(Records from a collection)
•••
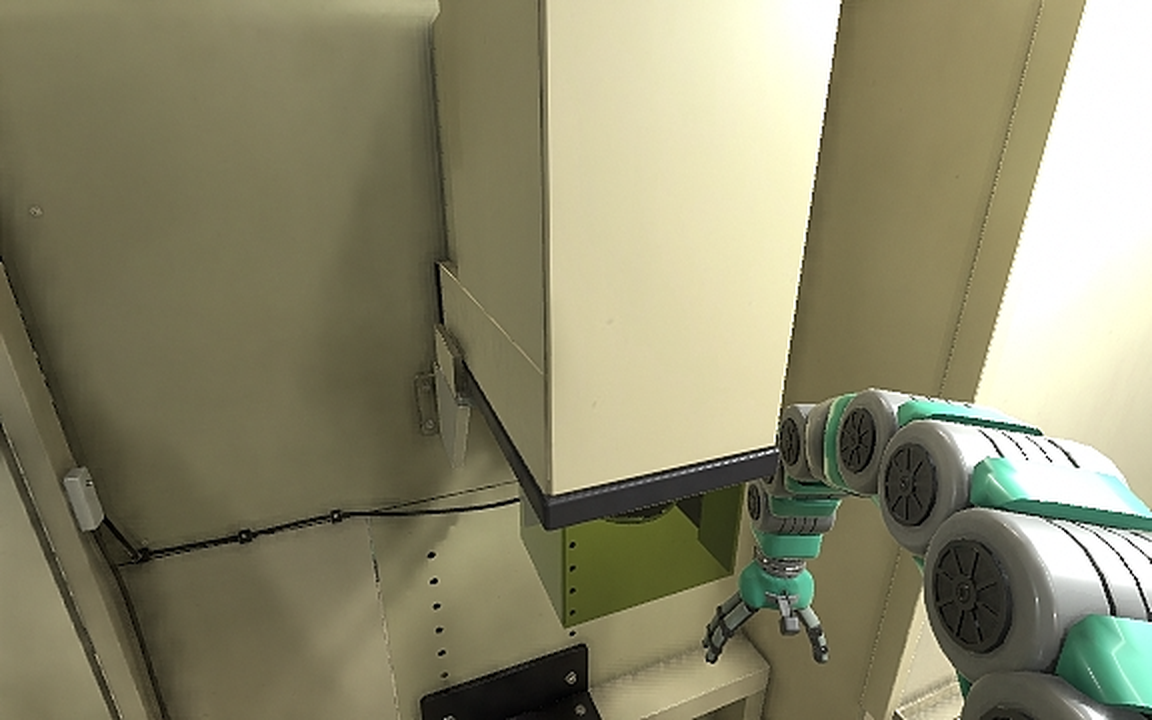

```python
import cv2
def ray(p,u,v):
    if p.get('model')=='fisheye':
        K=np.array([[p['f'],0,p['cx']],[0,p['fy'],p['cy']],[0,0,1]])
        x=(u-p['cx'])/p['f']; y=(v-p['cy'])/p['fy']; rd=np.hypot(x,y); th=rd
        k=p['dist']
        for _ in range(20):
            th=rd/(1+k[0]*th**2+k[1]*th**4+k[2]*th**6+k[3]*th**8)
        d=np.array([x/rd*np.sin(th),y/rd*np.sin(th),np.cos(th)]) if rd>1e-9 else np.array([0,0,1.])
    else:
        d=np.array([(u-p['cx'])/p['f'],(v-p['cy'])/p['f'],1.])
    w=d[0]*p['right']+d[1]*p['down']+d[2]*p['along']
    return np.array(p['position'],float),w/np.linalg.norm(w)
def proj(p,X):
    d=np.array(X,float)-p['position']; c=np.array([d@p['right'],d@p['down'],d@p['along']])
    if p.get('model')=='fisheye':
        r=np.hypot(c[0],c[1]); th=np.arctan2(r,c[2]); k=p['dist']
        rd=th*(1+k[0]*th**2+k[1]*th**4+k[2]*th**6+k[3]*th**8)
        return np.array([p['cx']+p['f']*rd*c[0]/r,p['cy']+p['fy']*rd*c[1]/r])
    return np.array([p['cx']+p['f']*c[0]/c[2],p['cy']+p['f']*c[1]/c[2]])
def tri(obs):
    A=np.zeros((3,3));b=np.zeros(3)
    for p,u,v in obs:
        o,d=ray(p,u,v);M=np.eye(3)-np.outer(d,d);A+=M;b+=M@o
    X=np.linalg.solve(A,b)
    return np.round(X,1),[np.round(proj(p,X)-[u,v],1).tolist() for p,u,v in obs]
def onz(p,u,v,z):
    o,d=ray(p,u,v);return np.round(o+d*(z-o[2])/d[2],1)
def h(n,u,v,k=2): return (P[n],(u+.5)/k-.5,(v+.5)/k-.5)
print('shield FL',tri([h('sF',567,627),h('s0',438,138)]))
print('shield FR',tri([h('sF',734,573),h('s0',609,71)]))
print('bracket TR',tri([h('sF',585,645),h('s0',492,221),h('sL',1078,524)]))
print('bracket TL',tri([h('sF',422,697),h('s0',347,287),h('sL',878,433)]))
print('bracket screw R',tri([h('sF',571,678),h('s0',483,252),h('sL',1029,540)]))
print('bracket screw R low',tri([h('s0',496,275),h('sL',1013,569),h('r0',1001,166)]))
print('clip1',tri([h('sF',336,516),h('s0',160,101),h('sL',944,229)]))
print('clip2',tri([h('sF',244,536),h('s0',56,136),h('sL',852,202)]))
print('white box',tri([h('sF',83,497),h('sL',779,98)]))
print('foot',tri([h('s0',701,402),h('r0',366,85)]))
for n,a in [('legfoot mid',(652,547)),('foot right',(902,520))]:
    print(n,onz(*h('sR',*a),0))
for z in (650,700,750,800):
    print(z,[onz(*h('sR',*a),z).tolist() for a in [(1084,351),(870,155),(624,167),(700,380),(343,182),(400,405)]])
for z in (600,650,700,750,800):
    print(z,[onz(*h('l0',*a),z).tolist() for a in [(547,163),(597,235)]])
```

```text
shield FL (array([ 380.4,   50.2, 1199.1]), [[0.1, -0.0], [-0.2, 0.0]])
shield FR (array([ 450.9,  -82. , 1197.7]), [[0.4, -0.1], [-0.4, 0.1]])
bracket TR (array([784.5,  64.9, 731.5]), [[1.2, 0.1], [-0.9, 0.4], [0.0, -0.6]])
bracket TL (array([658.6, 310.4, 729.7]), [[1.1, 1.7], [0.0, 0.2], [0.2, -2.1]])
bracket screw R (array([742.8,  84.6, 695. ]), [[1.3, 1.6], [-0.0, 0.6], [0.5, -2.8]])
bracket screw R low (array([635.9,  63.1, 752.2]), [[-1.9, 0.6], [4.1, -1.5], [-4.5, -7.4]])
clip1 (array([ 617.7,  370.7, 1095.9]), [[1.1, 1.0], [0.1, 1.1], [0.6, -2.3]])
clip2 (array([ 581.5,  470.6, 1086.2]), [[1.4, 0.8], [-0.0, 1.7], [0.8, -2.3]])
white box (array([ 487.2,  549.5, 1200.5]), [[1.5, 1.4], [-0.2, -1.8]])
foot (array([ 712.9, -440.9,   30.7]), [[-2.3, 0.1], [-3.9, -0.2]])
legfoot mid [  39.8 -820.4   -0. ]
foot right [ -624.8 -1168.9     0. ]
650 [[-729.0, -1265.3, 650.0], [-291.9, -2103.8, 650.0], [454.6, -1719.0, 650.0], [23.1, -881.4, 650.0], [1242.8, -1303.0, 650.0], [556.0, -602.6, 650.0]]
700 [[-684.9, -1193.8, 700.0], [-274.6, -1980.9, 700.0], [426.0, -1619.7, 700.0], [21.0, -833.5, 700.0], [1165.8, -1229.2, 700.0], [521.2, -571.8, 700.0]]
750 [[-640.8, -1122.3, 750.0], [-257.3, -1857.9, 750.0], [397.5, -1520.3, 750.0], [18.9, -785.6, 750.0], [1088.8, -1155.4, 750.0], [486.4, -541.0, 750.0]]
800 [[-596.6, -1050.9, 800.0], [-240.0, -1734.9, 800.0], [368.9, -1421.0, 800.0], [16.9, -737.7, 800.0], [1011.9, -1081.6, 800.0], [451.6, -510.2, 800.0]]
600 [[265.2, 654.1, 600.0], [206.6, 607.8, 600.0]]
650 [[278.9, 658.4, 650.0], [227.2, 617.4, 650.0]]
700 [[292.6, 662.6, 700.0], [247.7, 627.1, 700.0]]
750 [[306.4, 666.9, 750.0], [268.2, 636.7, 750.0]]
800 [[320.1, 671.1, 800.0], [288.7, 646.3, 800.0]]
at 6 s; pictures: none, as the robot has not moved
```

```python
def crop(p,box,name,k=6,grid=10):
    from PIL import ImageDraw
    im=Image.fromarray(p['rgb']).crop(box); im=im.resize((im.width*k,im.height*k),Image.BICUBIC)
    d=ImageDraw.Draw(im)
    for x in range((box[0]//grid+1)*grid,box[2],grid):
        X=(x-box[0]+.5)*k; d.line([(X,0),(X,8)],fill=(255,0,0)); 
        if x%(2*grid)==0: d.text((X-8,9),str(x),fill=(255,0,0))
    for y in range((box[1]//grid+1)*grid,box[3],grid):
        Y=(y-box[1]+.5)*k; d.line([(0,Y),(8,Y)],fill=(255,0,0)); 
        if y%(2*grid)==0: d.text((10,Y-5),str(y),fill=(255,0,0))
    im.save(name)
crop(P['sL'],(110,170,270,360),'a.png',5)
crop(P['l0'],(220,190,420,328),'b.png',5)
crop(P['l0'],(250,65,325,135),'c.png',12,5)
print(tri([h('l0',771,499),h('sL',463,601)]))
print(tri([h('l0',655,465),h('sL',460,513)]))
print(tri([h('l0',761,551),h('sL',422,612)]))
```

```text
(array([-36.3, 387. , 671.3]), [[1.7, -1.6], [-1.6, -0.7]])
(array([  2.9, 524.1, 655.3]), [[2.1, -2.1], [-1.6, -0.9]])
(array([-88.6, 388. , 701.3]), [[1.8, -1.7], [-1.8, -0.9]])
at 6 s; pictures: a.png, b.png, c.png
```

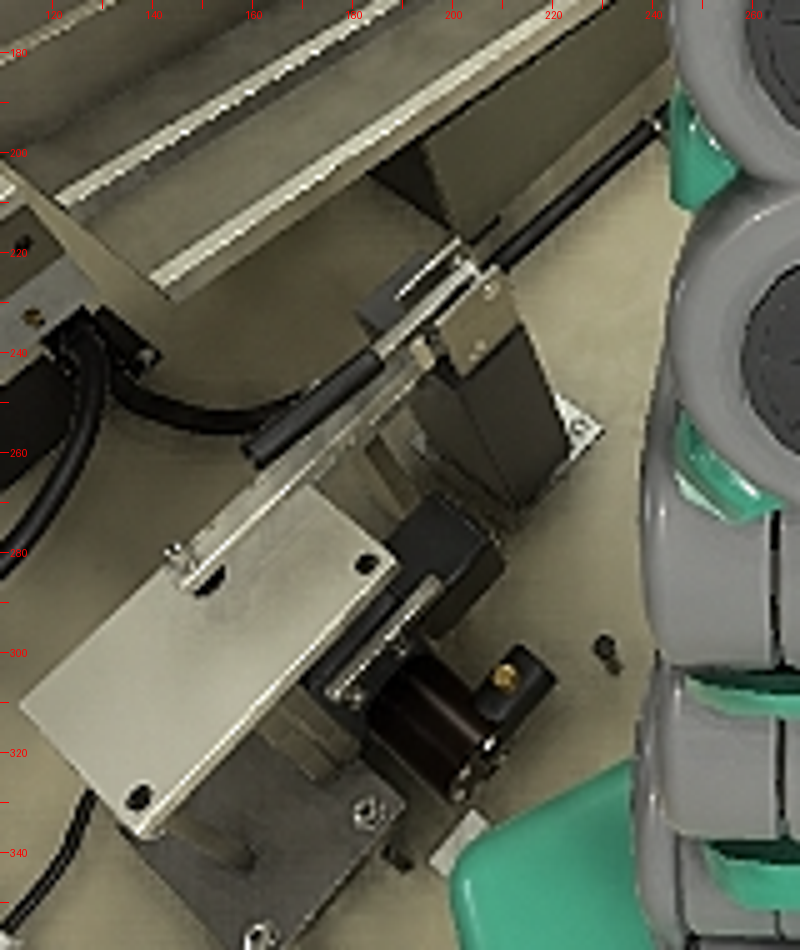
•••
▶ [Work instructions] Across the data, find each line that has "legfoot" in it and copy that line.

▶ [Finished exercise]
for n,a in [('legfoot mid',(652,547)),('foot right',(902,520))]:
legfoot mid [  39.8 -820.4   -0. ]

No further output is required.